This is the third track of the first edition of the Extended Play series, a new MusiQology miniseries on a theme or concept that deserves more than a single-article treatment. Giving our contributors the space to explore and develop this type of work is important because the proliferation and justification of concepts is an important skill for academic writing. Like the EP for musicians, these give us, our writers, and our readers the chance to explore themes and concepts, testing them out before delivering the full album.
Over the next several weeks, MusiQology Managing Editor John Vilanova will be doing a deep hypothetical exploration of the 2018 GRAMMY Awards nominees for Album of the Year. Each article will ask the same question of a different artist: “What would a win by this artist mean?”
It’s not often that we write about Lorde and artists like her in this digital space.
The 20-year-old New Zealander has written an album, Melodrama, that is a crafted collection of strong pop tunes all her own, eschewing the Max Martin machinery and the typical song subjects for artists her age. Her deep rasp belies her age, as does the maturity of her sound. This is sophisticated pop music that, when given a high-fidelity treatment through the right pair of headphones or speakers, reveals a triumph of studio engineering. It would be the most traditional choice among the nominees, especially considering that the last two winners were Adele and Taylor Swift, similarly skilled and polished pop-and-studio-wizards.
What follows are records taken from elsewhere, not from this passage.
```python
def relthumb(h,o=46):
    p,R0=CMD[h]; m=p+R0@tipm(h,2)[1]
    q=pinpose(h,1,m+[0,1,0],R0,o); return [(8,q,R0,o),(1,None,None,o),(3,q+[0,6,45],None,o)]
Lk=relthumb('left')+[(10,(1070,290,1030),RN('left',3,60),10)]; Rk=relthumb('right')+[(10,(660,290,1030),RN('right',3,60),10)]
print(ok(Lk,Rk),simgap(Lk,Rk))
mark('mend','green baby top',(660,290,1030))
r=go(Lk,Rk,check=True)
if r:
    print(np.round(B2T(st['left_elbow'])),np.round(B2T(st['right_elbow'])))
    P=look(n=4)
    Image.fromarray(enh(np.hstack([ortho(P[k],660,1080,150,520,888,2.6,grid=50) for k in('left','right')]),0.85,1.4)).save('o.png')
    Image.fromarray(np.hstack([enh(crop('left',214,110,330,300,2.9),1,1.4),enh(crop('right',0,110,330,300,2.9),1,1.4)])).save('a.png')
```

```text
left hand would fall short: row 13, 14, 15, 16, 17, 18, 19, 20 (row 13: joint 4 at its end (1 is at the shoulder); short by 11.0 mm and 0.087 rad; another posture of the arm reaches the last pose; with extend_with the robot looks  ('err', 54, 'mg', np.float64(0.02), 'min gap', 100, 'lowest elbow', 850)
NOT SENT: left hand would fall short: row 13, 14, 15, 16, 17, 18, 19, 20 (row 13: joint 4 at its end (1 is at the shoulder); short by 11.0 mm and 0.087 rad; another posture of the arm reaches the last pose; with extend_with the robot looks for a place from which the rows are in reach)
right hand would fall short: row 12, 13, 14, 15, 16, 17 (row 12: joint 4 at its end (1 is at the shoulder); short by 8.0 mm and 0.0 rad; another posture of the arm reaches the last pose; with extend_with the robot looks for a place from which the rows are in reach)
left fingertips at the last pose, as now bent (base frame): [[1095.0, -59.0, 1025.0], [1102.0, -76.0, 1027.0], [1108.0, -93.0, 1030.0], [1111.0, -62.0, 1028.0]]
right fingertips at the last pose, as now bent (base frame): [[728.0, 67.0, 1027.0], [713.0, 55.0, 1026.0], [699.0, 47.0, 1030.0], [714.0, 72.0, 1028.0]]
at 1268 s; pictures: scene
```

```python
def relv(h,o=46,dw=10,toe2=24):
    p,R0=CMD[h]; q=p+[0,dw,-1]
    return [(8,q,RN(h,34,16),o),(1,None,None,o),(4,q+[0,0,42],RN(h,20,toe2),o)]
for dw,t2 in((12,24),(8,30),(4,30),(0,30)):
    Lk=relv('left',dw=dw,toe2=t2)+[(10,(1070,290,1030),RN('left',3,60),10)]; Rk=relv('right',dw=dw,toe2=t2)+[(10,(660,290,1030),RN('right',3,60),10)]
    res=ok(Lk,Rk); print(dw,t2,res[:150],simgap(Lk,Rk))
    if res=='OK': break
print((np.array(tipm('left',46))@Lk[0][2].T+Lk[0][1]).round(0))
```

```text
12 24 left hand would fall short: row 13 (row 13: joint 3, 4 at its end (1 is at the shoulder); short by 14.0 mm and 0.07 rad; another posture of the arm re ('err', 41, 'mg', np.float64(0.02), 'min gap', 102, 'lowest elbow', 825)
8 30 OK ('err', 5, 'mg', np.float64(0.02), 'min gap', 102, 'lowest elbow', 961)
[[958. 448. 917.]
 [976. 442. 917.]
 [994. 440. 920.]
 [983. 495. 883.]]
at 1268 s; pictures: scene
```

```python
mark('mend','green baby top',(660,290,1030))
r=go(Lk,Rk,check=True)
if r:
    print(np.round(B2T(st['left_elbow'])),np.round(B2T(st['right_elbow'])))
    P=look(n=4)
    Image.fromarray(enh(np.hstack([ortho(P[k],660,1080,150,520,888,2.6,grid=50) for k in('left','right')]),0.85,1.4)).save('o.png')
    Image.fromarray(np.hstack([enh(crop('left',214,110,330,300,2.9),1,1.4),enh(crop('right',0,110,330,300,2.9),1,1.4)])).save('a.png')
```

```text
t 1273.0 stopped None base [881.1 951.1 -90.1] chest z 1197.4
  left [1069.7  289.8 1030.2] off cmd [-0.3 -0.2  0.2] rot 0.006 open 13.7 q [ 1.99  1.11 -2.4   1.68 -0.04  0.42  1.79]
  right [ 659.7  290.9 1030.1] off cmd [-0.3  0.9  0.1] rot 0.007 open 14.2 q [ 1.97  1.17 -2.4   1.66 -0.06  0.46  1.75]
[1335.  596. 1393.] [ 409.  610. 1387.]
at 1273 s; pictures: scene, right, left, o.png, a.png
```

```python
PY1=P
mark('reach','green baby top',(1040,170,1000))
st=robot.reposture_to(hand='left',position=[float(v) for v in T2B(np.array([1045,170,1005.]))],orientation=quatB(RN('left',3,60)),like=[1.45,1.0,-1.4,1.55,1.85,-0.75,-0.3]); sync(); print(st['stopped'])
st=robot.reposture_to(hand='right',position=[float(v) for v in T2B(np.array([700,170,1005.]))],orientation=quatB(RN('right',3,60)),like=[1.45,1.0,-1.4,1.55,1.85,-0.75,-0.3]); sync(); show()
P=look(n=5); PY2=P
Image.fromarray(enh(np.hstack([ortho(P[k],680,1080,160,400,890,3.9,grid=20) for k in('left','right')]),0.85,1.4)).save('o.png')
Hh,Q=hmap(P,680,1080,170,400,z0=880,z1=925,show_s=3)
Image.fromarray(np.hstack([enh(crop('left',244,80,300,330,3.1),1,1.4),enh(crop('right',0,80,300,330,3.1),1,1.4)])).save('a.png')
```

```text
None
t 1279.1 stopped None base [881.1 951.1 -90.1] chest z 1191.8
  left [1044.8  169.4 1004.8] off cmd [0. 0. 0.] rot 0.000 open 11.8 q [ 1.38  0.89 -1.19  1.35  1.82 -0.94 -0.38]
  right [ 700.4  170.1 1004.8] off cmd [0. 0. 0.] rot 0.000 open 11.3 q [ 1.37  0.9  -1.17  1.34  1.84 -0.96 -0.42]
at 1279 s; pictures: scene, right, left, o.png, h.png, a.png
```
Now, I don’t mean to be melodramatic myself, but it doesn’t seem unfair to suggest that a Lorde win would be a statement about how the GRAMMYs perceive the nature of music, itself. I want to suggest here that Lorde’s case study activates a dichotomy that is similar enough to this long historical one to give us pause and concern should she hoist the golden gramophone on Sunday, January 28. Specifically, it would land squarely aligned with a larger history where black competitors fall along one of two equally inappropriate sides of a superhuman/subhuman dichotomy.
This is a big claim, I know, and on the surface, it may feel like a stretch. But one of the most salient points of the post-Beyoncé/Adele GRAMMYs controversy last year—and one that we’re still chewing on here at MusiQology—was a suggestion about the recording studio and its utilization by different artists. Systematic racism, Ann Powers writes in NPR, “takes the form of pervasive ideas. These include the notion that music made with ‘real’ instruments and sung straightforwardly, like Adele’s softly tinged soul or Sturgill Simpson’s raucous country, require more skill and vision than those created within the synth- and sample-driven vernacular of hip-hop; the assumption that artists who stand still and sing, like Adele, are more ‘authentic’ than those who dance, like Beyoncé, although dance and music have been inseparable at least since the Jazz Age; and the elevation of the self-contained singer-songwriter, a figure who’s almost always white, over those who work more collaboratively.”
In other words, there seems to be a certain kind of institution-level groupthink that suggests that the pop single is a higher degree-of-difficulty text than the rap or hip-hop one. A victory for Lorde is a victory for a certain kind of music-making with a certain kind of cultural meaning for a certain kind of artist. And thus the takeaway is simple: The music made by black artists is advantageous for competition despite its perceived inferiority, and a Lorde win would be the most “just” result. It’s easier for a black artist to make music that sounds good, but the GRAMMYs, in their expert wisdom, see through that advantage and award the true achievement.
This is not a new argument in competition. In fact, it is not hard to draw a straight line from this type of argument to that made about black athletes’ supposed physical and genetic superiority. Recall the persistent and long-standing rumor (still plentiful online if you spend five seconds looking) that black athletes occupy so many medal stands and spots in the running record books due to the presence of a supposed extra muscle in their legs. This, of course, is nonsensical, but it suggests a kind of assumption of superhumanity that still persists in psychological studies of white attitudes towards black athletes. Whites believe that blacks have inherent advantages, and that belief explains away black success as a byproduct of things out of everyone’s control.
In music, this kind of advantage manifests itself, surprisingly enough, as a perceived disadvantage: Black music, if the argument holds, is inherently easier than white music to record and produce. So therefore, their eligibility for the awards comes more easily. Only the golden ears of GRAMMY voters can discern the undeserving, and only their ballots can course correct for an ostensibly unfair competition.
Dehumanization, of course, is an easier connection in this case: Lorde’s music is inherently more musical than her four black male competitors. To make the kind of suggestion that Powers argues people do is to delegitimize the creative work of black artists, suggesting that their contributions ultimately create less exceptional products that are inherently less deserving of the Album of the Year title.
These articles are intended to be thought experiments—riffs on a theme to explore hypotheticals where four of the five of them will be rendered obsolete when the winner’s name is announced. But there’s something insidious about this one in particular because it gets at a broader question of musicality itself. And that is something that we need to defend passionately.